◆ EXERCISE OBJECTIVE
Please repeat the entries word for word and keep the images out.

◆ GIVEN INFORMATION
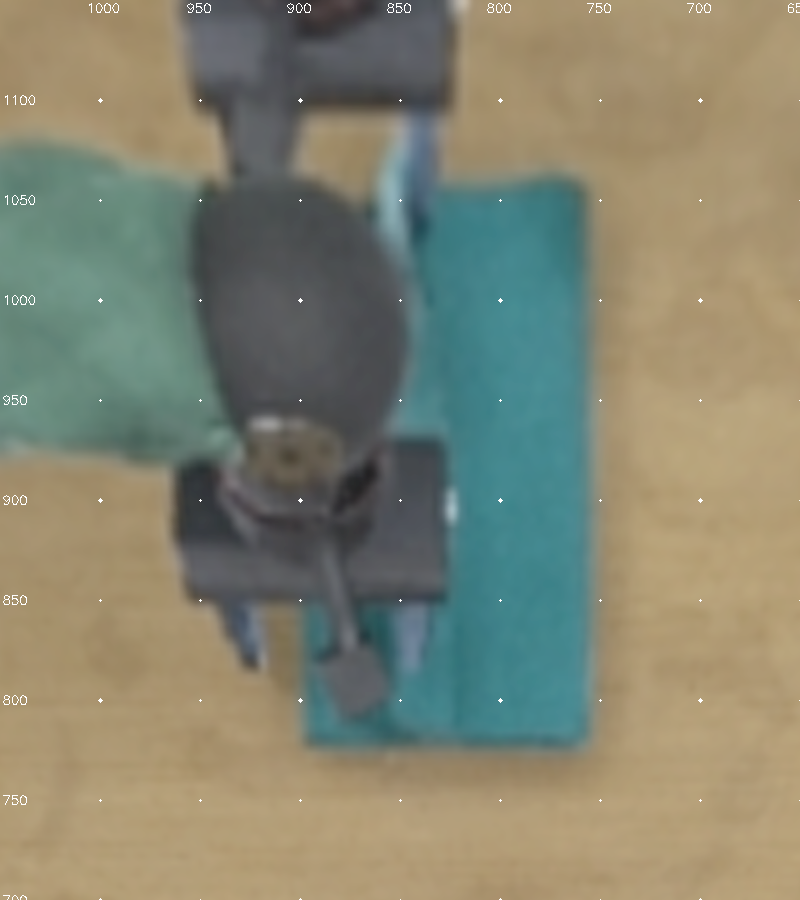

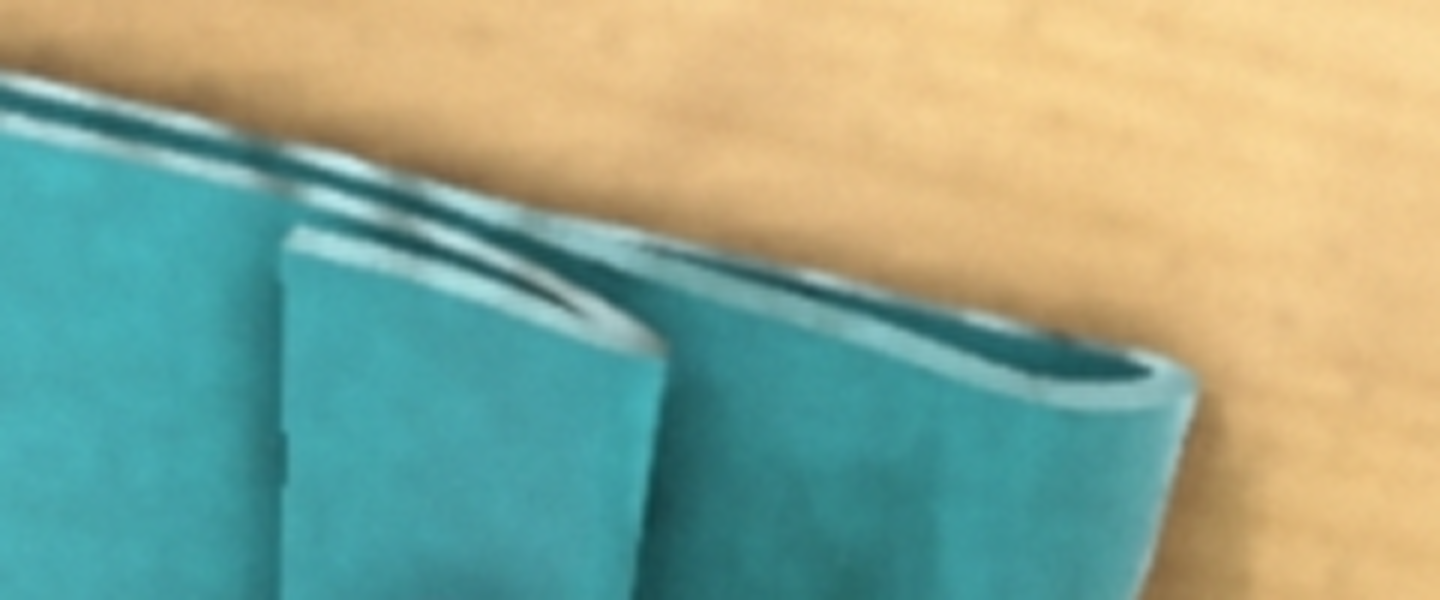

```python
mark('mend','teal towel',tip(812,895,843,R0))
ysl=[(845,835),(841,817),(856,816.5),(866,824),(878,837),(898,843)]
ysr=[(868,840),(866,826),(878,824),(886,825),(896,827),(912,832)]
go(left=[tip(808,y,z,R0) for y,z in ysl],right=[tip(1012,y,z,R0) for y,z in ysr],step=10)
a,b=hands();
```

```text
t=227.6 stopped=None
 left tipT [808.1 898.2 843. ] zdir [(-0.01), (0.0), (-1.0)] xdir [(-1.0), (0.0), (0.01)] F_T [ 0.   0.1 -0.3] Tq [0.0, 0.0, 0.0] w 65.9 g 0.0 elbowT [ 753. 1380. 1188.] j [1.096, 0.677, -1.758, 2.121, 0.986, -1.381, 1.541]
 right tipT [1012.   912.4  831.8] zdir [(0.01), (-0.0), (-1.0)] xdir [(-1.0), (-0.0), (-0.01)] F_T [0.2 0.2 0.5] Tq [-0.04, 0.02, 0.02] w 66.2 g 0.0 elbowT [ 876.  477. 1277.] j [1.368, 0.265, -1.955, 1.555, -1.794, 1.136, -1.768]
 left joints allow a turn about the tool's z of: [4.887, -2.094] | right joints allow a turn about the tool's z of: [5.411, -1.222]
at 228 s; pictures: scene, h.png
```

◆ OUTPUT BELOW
```python
mark('mend','teal towel',tip(812,895,843,R0))
ysl=[(845,835),(841,817),(856,816.5),(866,824),(878,837),(898,843)]
ysr=[(868,840),(866,826),(878,824),(886,825),(896,827),(912,832)]
go(left=[tip(808,y,z,R0) for y,z in ysl],right=[tip(1012,y,z,R0) for y,z in ysr],step=10)
a,b=hands();
```

```text
t=227.6 stopped=None
 left tipT [808.1 898.2 843. ] zdir [(-0.01), (0.0), (-1.0)] xdir [(-1.0), (0.0), (0.01)] F_T [ 0.   0.1 -0.3] Tq [0.0, 0.0, 0.0] w 65.9 g 0.0 elbowT [ 753. 1380. 1188.] j [1.096, 0.677, -1.758, 2.121, 0.986, -1.381, 1.541]
 right tipT [1012.   912.4  831.8] zdir [(0.01), (-0.0), (-1.0)] xdir [(-1.0), (-0.0), (-0.01)] F_T [0.2 0.2 0.5] Tq [-0.04, 0.02, 0.02] w 66.2 g 0.0 elbowT [ 876.  477. 1277.] j [1.368, 0.265, -1.955, 1.555, -1.794, 1.136, -1.768]
 left joints allow a turn about the tool's z of: [4.887, -2.094] | right joints allow a turn about the tool's z of: [5.411, -1.222]
at 228 s; pictures: scene, h.png
```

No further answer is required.